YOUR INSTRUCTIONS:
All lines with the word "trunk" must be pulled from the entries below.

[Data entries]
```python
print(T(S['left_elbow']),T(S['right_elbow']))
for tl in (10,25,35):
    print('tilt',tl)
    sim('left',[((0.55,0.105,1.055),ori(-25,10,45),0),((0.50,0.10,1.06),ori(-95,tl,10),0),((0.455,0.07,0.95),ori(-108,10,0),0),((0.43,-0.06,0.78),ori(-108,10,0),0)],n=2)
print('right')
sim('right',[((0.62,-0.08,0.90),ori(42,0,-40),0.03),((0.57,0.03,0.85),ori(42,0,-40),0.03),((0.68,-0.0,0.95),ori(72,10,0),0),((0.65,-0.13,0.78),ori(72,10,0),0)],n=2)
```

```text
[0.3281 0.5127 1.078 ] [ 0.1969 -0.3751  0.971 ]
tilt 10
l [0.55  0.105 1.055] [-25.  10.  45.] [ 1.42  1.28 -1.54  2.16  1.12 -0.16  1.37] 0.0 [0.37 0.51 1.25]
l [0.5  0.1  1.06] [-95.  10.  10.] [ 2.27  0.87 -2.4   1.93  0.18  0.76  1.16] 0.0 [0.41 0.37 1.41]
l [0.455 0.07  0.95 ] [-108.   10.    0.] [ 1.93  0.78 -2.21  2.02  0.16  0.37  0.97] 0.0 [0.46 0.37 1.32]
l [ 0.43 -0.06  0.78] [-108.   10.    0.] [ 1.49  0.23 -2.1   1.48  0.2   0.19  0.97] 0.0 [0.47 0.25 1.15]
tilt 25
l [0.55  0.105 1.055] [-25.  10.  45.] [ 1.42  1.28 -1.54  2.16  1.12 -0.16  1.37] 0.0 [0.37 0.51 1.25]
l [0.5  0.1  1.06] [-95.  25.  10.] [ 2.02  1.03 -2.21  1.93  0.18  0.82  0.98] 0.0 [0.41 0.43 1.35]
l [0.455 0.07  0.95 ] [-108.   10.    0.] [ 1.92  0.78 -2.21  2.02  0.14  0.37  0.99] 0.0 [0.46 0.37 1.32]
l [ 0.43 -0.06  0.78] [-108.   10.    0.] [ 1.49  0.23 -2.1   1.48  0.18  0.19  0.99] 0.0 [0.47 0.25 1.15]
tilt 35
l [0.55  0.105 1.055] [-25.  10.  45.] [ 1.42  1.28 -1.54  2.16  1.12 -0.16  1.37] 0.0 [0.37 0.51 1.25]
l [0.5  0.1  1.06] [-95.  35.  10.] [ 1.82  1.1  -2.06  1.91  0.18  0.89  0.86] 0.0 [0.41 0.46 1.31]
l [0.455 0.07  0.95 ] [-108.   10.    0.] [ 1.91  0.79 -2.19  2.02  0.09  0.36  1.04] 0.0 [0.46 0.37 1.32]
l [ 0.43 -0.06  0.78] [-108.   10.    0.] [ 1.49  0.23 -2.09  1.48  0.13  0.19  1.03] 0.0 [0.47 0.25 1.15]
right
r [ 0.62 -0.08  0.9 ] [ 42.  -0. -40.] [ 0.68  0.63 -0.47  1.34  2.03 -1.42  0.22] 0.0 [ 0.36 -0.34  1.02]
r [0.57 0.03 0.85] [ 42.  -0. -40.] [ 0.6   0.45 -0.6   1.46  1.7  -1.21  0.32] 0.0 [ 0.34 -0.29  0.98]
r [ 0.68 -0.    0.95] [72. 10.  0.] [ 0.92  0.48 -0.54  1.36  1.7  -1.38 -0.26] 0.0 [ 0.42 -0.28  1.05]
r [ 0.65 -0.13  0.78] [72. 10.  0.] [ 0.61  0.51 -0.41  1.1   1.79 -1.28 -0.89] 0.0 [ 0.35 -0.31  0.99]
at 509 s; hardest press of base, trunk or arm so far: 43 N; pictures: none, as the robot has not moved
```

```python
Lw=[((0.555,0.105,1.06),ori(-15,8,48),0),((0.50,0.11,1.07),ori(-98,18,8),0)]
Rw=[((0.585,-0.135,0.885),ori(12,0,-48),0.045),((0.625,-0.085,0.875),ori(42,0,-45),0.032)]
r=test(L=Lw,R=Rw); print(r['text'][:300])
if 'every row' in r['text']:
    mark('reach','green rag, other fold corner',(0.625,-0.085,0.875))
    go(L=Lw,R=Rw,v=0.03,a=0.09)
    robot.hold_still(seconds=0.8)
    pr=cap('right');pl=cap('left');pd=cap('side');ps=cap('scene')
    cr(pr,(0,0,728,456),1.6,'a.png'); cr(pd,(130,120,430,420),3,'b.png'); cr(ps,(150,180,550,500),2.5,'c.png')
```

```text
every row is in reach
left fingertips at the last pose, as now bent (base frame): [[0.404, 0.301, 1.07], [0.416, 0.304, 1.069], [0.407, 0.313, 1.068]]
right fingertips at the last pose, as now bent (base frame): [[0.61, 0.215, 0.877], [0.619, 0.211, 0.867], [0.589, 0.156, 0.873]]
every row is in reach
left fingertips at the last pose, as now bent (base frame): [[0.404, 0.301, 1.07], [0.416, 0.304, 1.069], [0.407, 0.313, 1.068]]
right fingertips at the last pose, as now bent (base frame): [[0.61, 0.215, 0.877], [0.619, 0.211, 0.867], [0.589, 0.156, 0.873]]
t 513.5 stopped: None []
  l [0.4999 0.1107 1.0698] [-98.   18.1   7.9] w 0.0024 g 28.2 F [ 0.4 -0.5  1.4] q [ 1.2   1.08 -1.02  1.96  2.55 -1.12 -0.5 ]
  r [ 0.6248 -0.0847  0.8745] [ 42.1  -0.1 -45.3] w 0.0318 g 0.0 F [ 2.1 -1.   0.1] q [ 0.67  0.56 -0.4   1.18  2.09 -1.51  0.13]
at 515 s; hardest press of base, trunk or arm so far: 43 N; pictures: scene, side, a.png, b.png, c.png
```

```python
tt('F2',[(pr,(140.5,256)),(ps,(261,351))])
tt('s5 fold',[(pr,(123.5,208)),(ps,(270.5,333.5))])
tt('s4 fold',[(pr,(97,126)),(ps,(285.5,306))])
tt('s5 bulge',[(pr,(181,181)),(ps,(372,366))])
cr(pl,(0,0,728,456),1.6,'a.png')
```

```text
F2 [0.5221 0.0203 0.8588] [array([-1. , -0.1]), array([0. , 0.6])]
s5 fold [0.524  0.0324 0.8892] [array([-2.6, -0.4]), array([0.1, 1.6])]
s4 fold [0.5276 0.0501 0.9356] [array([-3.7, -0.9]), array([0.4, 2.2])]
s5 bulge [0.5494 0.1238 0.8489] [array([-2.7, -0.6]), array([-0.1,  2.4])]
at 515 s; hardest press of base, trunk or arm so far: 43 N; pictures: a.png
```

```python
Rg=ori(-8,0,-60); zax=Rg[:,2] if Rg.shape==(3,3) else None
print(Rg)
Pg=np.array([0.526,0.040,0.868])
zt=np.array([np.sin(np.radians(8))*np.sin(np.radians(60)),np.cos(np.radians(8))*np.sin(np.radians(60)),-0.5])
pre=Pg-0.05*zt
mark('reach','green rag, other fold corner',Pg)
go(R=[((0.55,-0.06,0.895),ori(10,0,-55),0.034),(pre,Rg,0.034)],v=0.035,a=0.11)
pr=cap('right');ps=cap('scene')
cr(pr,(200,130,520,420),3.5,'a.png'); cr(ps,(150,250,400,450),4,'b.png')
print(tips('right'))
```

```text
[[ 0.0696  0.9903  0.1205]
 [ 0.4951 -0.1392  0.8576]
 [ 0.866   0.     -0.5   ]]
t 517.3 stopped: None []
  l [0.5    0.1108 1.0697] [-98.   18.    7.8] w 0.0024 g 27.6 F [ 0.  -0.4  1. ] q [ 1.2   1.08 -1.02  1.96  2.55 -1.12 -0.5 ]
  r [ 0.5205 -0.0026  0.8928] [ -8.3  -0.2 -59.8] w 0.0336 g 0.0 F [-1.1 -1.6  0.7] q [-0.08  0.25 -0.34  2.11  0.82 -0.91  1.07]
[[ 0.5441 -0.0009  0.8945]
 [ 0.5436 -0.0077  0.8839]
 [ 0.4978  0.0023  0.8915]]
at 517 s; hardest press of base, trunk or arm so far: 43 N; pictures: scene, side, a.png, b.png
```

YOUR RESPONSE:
at 509 s; hardest press of base, trunk or arm so far: 43 N; pictures: none, as the robot has not moved
at 515 s; hardest press of base, trunk or arm so far: 43 N; pictures: scene, side, a.png, b.png, c.png
at 515 s; hardest press of base, trunk or arm so far: 43 N; pictures: a.png
at 517 s; hardest press of base, trunk or arm so far: 43 N; pictures: scene, side, a.png, b.png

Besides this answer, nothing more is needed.